ACAS disciplinary code of practice
Whilst the ACAS code is not law an employment tribunal will expect the code to have been closely followed and will be taken into account in their final decision. The ACAS code is designed to help employers, employees and their representatives deal with disciplinary and grievance situations in the workplace. Situations such as misconduct or poor performance would be disciplinary matters whilst problems or complaints that employees raise with their employers would be grievance matters all of which are covered by the code. Redundancy and non renewal of fixed term contracts is not covered by the code.
Fairness and transparency are promoted by developing and using rules and procedures for handling disciplinary and grievance situations. These should be set down in writing, be specific and clear.
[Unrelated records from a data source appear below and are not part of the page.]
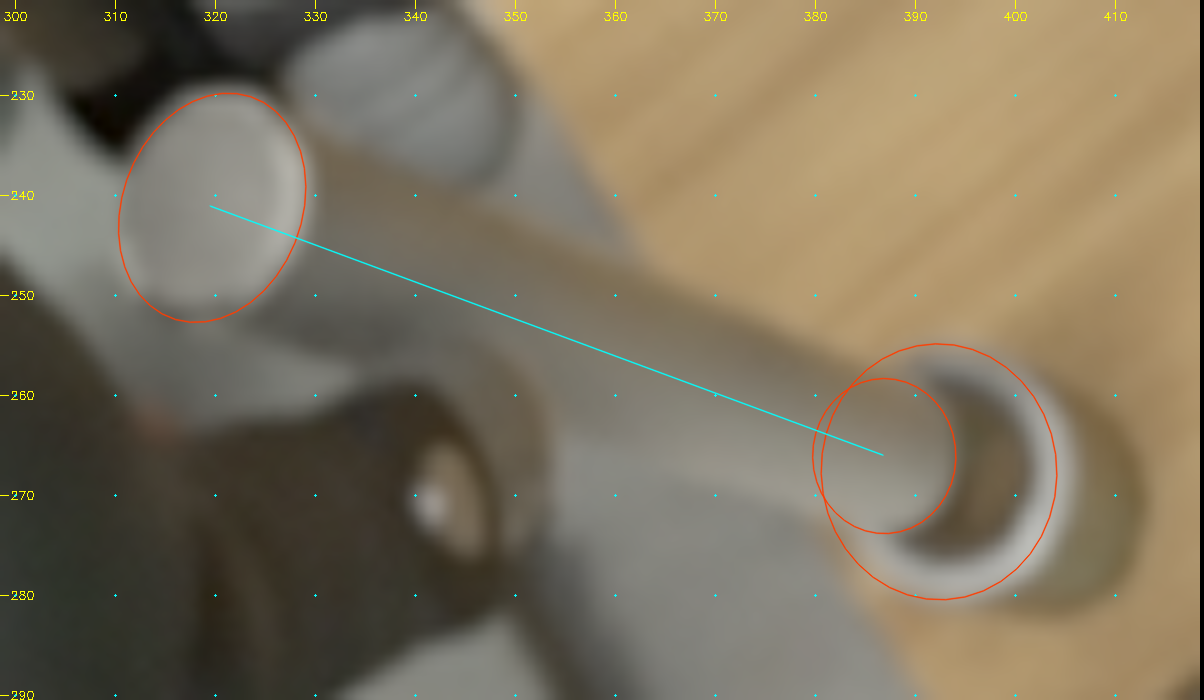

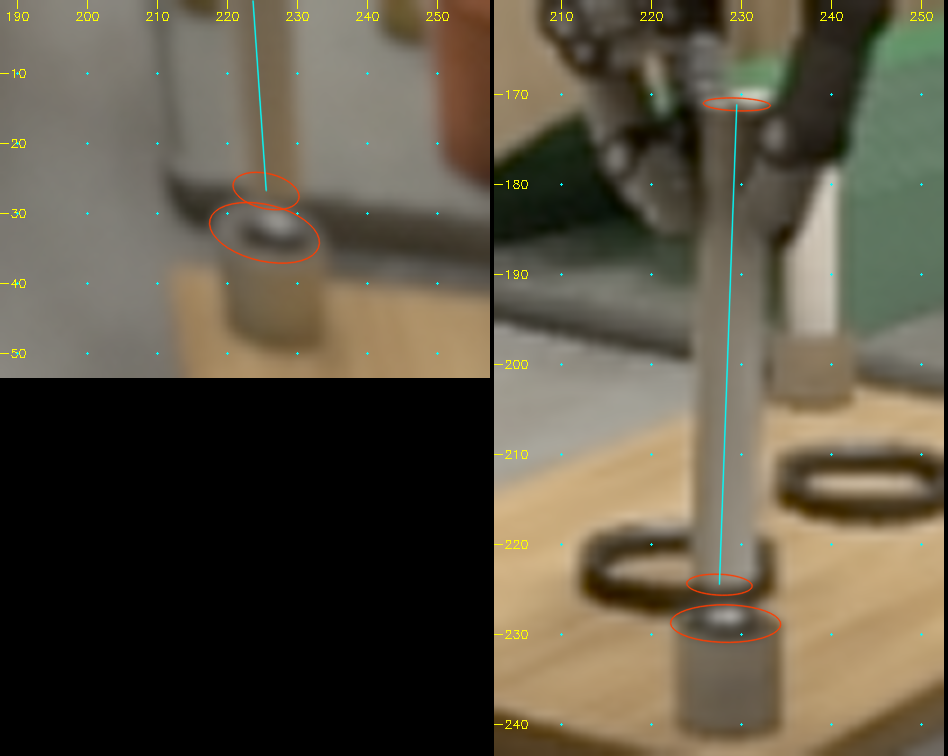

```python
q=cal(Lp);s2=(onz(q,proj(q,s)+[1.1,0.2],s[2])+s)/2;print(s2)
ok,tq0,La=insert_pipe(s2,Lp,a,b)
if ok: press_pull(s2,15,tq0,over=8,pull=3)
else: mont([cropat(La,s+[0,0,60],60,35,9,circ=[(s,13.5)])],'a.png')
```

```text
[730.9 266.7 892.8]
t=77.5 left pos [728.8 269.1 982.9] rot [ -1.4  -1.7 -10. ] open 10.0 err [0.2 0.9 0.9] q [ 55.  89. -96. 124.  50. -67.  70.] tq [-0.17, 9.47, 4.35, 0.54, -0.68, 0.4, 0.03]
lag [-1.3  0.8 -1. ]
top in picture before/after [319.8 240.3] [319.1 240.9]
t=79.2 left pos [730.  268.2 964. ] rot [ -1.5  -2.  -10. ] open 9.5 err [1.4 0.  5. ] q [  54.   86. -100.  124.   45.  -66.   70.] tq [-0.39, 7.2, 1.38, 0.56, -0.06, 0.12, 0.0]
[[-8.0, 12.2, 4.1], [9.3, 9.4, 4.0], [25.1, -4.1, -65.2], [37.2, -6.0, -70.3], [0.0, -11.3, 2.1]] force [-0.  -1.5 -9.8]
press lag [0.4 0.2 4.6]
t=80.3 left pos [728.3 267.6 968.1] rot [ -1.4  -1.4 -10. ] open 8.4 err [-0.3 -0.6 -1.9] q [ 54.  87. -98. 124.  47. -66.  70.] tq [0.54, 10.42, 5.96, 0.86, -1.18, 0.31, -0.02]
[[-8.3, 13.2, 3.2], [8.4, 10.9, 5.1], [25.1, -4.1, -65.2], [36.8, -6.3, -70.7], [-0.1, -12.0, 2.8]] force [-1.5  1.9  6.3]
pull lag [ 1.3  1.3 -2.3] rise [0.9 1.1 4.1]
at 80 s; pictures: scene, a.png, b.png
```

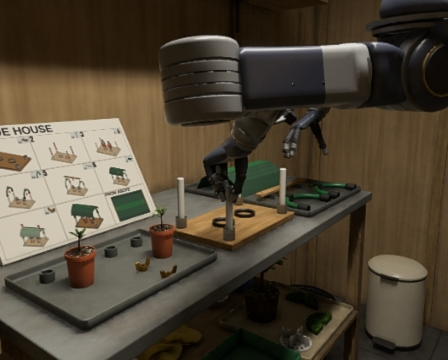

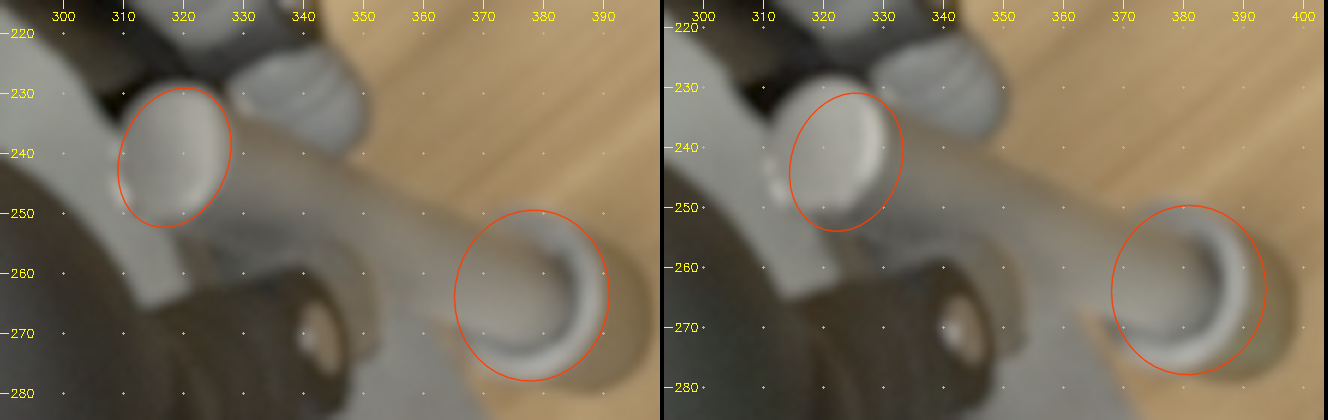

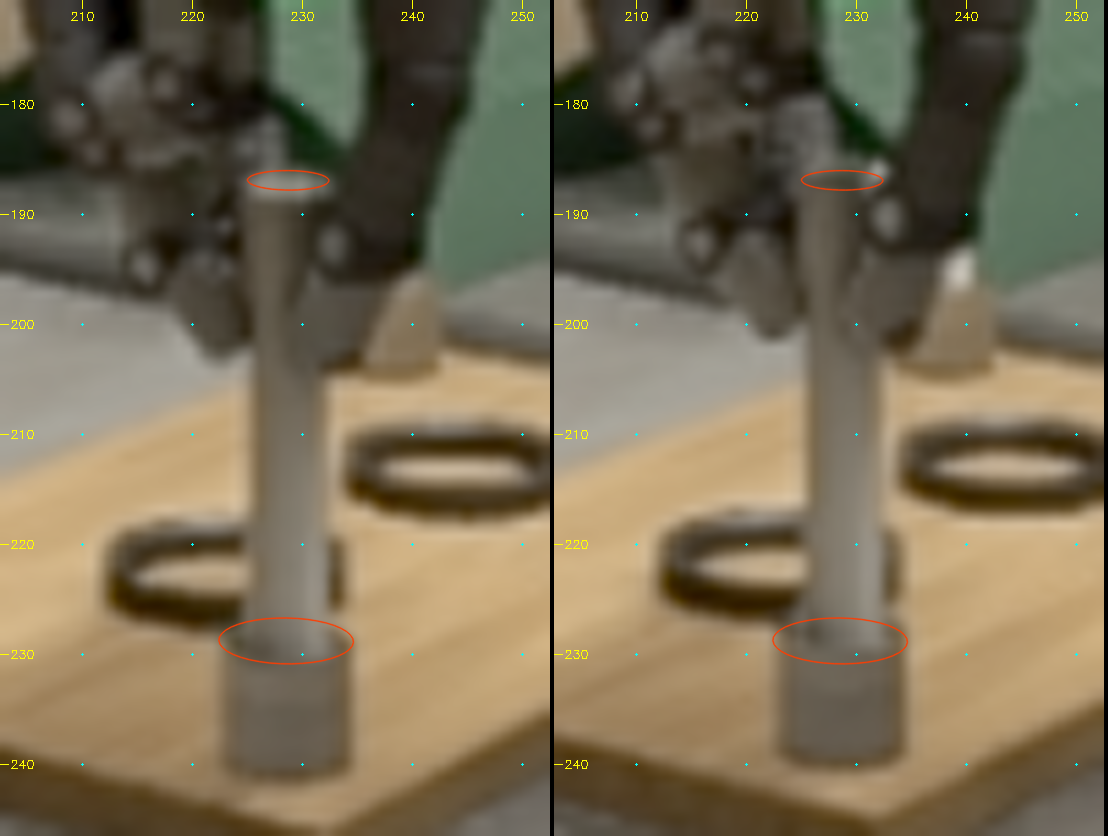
Employees and managers must be made aware of what the rules and procedures are, where they can be found and how they are to be used.
To ensure that issues are dealt with fairly the following should be ensured
- Issues should raised and dealt with issues promptly
- Meetings, decisions or confirmation of those decisions should not be unreasonably delayed
- All parties should act consistently
- Investigations should be made to establish the facts of the case
- Employers should allow an employee to appeal against any formal decision made.
The requirement
Failure by an employer to follow a disciplinary procedure may result in a case of unfair dismissal being brought against them.
An employee should not be punished unjustly for an act or omission which was not their responsibility, and it is the responsibility of the employer to have in place procedures that ensure, as best as is possible, that this does not happen.
Disciplinary rules and procedures are necessary for promoting orderly employment relations as well as fairness and consistency in the treatment of individuals. They also enable organisations to influence the conduct of workers and deal with problems of poor performance, thereby assisting those organisations to operate effectively. Rules set standards of conduct and performance at work; procedures ensure the standards are adhered to and also provide a fair method of dealing with alleged failures to observe them. It is important that employees know what standards of conduct and performance are expected of them.
Rules
It is the responsibility of management to ensure that there are adequate disciplinary rules and procedures and that the workforce be made aware of them and that they are fair and reasonable. It will be difficult to have workers (and a tribunal) accept unreasonable or unknown rules.
A set of disciplinary rules is specific to the type of industry or business, size and work conditions; so will vary between businesses and employers but the underlying aim is the same:
- to specify clearly and concisely those rules that are necessary for the efficient and safe performance of work and for the maintenance of satisfactory relations within the workforce and between the employees and management
- to specify the likely consequences of breaking the rules or failing to meet performance standards. In particular, a clear indication should be given of the type of conduct, often referred to as gross misconduct, that may warrant summary dismissal.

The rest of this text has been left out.